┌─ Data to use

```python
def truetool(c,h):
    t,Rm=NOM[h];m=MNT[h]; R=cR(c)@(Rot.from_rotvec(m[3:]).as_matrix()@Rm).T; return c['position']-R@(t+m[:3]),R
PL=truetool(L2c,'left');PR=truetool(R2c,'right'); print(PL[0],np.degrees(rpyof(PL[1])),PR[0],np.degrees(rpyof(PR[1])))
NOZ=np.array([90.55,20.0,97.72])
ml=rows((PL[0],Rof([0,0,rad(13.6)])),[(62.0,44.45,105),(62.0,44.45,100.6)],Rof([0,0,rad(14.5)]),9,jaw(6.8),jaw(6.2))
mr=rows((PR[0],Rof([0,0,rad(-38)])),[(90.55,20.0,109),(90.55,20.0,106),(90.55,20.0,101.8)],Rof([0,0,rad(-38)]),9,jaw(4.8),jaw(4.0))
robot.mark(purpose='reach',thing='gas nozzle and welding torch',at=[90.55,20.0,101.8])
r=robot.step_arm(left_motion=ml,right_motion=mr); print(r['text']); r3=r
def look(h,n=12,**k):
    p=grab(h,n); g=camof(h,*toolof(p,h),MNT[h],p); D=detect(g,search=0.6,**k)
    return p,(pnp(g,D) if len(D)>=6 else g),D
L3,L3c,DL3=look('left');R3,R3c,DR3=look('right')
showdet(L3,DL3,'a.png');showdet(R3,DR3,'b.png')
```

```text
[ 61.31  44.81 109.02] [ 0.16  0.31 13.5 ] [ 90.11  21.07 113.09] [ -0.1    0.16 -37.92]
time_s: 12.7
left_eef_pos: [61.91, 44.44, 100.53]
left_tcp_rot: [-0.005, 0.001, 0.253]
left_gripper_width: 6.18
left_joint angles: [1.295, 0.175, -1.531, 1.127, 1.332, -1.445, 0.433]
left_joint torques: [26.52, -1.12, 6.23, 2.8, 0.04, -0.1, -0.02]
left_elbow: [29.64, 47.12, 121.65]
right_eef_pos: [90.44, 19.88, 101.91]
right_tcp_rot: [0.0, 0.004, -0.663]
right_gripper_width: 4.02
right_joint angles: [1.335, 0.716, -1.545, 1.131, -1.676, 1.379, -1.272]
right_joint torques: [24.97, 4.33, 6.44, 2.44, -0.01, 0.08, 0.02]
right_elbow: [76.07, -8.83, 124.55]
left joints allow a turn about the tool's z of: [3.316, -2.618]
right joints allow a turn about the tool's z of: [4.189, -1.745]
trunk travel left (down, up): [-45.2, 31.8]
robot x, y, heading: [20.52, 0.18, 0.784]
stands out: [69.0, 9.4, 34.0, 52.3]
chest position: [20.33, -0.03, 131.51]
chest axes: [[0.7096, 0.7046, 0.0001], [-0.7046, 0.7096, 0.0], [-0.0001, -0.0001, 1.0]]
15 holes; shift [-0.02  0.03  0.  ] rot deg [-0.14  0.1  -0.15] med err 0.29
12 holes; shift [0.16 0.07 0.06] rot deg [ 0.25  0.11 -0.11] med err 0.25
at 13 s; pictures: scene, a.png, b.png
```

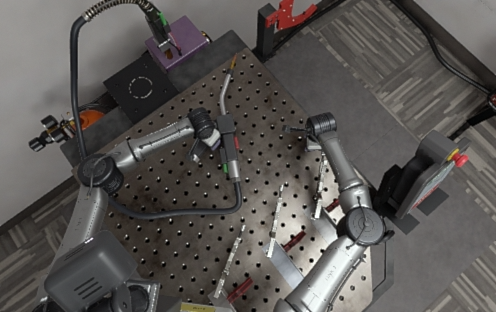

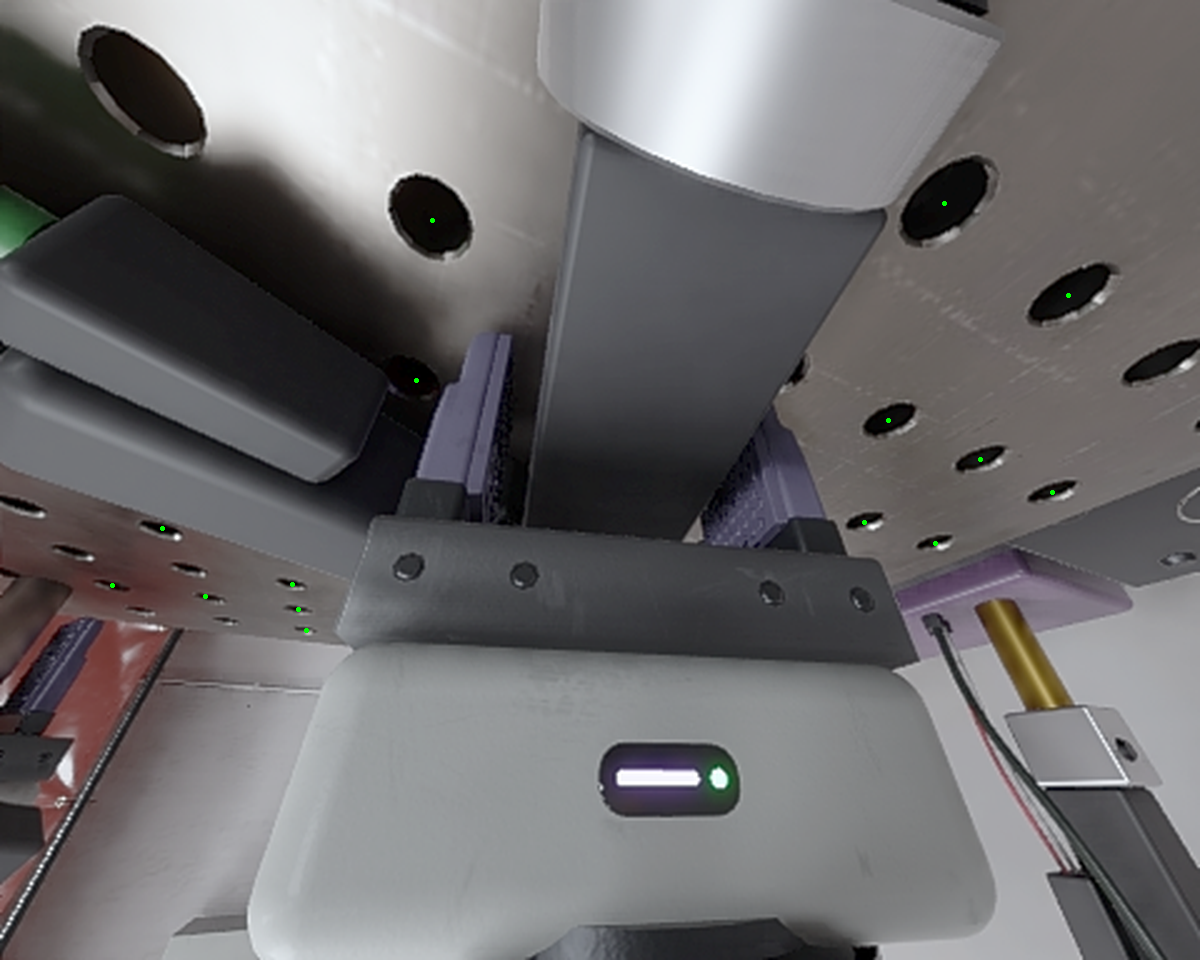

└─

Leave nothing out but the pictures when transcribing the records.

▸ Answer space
```python
def truetool(c,h):
    t,Rm=NOM[h];m=MNT[h]; R=cR(c)@(Rot.from_rotvec(m[3:]).as_matrix()@Rm).T; return c['position']-R@(t+m[:3]),R
PL=truetool(L2c,'left');PR=truetool(R2c,'right'); print(PL[0],np.degrees(rpyof(PL[1])),PR[0],np.degrees(rpyof(PR[1])))
NOZ=np.array([90.55,20.0,97.72])
ml=rows((PL[0],Rof([0,0,rad(13.6)])),[(62.0,44.45,105),(62.0,44.45,100.6)],Rof([0,0,rad(14.5)]),9,jaw(6.8),jaw(6.2))
mr=rows((PR[0],Rof([0,0,rad(-38)])),[(90.55,20.0,109),(90.55,20.0,106),(90.55,20.0,101.8)],Rof([0,0,rad(-38)]),9,jaw(4.8),jaw(4.0))
robot.mark(purpose='reach',thing='gas nozzle and welding torch',at=[90.55,20.0,101.8])
r=robot.step_arm(left_motion=ml,right_motion=mr); print(r['text']); r3=r
def look(h,n=12,**k):
    p=grab(h,n); g=camof(h,*toolof(p,h),MNT[h],p); D=detect(g,search=0.6,**k)
    return p,(pnp(g,D) if len(D)>=6 else g),D
L3,L3c,DL3=look('left');R3,R3c,DR3=look('right')
showdet(L3,DL3,'a.png');showdet(R3,DR3,'b.png')
```

```text
[ 61.31  44.81 109.02] [ 0.16  0.31 13.5 ] [ 90.11  21.07 113.09] [ -0.1    0.16 -37.92]
time_s: 12.7
left_eef_pos: [61.91, 44.44, 100.53]
left_tcp_rot: [-0.005, 0.001, 0.253]
left_gripper_width: 6.18
left_joint angles: [1.295, 0.175, -1.531, 1.127, 1.332, -1.445, 0.433]
left_joint torques: [26.52, -1.12, 6.23, 2.8, 0.04, -0.1, -0.02]
left_elbow: [29.64, 47.12, 121.65]
right_eef_pos: [90.44, 19.88, 101.91]
right_tcp_rot: [0.0, 0.004, -0.663]
right_gripper_width: 4.02
right_joint angles: [1.335, 0.716, -1.545, 1.131, -1.676, 1.379, -1.272]
right_joint torques: [24.97, 4.33, 6.44, 2.44, -0.01, 0.08, 0.02]
right_elbow: [76.07, -8.83, 124.55]
left joints allow a turn about the tool's z of: [3.316, -2.618]
right joints allow a turn about the tool's z of: [4.189, -1.745]
trunk travel left (down, up): [-45.2, 31.8]
robot x, y, heading: [20.52, 0.18, 0.784]
stands out: [69.0, 9.4, 34.0, 52.3]
chest position: [20.33, -0.03, 131.51]
chest axes: [[0.7096, 0.7046, 0.0001], [-0.7046, 0.7096, 0.0], [-0.0001, -0.0001, 1.0]]
15 holes; shift [-0.02  0.03  0.  ] rot deg [-0.14  0.1  -0.15] med err 0.29
12 holes; shift [0.16 0.07 0.06] rot deg [ 0.25  0.11 -0.11] med err 0.25
at 13 s; pictures: scene, a.png, b.png
```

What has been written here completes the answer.